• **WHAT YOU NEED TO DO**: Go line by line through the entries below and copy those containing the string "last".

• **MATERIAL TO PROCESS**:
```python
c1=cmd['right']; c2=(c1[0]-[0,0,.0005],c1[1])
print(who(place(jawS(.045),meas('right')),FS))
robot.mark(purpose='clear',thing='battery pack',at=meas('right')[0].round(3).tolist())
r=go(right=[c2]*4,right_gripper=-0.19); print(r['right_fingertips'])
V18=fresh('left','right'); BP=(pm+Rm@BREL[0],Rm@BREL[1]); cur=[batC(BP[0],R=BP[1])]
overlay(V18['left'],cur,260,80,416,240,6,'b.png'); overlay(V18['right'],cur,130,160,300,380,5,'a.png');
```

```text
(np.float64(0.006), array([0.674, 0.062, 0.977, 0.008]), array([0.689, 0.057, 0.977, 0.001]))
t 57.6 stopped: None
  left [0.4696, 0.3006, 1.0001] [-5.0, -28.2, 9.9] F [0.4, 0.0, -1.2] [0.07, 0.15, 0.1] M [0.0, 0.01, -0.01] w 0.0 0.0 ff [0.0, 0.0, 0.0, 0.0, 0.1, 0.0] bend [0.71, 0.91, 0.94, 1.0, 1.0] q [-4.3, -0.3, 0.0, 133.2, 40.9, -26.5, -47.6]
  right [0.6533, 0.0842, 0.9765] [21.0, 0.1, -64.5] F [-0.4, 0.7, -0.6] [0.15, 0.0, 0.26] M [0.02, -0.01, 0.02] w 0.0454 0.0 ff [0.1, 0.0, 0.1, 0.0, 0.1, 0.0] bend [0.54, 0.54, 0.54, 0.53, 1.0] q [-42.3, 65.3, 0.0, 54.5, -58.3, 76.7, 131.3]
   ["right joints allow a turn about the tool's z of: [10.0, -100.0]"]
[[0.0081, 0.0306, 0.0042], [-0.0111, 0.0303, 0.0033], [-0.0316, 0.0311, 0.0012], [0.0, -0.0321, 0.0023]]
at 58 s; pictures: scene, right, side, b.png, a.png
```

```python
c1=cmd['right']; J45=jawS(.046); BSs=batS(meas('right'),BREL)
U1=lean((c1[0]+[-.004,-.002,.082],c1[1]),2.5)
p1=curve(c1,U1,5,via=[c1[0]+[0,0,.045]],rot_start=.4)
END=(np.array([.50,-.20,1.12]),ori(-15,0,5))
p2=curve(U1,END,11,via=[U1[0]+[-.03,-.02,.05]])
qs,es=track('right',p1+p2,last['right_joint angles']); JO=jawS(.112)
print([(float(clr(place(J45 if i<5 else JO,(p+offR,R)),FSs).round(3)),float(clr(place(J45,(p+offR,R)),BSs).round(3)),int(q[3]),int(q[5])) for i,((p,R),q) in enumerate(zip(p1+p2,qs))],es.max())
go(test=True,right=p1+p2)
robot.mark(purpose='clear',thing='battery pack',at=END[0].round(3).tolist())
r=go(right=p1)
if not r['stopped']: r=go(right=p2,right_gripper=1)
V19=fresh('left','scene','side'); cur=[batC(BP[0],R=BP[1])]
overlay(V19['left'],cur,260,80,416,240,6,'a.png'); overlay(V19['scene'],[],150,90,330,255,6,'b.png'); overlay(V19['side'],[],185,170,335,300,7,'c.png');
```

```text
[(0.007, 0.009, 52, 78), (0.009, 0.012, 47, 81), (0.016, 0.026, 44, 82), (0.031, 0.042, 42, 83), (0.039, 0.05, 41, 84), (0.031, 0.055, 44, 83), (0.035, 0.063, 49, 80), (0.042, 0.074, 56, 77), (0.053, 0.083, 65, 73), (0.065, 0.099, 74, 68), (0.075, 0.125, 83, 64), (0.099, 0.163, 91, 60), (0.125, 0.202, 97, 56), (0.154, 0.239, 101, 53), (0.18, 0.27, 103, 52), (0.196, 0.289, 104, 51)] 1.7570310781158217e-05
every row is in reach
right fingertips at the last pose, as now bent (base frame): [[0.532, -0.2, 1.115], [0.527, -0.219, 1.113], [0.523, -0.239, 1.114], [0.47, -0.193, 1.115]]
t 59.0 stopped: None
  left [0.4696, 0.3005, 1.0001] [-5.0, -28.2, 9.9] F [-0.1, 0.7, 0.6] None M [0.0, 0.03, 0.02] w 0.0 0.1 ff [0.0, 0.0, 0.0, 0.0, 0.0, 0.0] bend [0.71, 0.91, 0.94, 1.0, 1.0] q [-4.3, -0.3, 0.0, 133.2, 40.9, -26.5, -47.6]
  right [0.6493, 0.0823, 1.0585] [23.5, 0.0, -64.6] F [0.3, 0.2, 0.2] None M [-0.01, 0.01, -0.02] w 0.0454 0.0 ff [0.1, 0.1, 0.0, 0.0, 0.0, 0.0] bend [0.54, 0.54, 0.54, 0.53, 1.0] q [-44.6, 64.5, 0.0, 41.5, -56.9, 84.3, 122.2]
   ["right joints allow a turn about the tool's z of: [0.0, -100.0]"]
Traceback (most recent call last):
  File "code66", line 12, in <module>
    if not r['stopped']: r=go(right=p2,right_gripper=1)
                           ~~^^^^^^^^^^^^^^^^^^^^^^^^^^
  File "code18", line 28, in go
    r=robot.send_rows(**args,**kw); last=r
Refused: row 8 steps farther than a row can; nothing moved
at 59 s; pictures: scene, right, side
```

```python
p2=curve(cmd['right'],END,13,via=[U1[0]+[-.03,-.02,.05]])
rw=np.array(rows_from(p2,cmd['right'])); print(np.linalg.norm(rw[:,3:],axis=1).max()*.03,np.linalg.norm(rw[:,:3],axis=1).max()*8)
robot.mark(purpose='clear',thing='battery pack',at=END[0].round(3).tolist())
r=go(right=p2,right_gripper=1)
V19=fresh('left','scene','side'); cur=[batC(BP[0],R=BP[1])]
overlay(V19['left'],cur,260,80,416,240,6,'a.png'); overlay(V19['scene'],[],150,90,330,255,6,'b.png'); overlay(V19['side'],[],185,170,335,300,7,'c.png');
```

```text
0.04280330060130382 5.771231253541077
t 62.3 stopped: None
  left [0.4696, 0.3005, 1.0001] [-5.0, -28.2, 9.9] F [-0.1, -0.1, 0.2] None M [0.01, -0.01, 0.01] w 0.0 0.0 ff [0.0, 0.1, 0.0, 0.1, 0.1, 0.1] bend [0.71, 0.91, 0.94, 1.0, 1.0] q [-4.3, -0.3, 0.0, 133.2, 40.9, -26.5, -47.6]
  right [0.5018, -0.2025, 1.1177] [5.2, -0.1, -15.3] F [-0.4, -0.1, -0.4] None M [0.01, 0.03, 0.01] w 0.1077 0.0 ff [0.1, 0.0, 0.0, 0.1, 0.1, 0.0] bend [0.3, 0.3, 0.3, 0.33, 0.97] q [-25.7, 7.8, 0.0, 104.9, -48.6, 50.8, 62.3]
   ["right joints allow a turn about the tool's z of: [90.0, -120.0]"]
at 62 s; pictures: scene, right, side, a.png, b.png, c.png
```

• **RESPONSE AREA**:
qs,es=track('right',p1+p2,last['right_joint angles']); JO=jawS(.112)
right fingertips at the last pose, as now bent (base frame): [[0.532, -0.2, 1.115], [0.527, -0.219, 1.113], [0.523, -0.239, 1.114], [0.47, -0.193, 1.115]]
Traceback (most recent call last):
    r=robot.send_rows(**args,**kw); last=r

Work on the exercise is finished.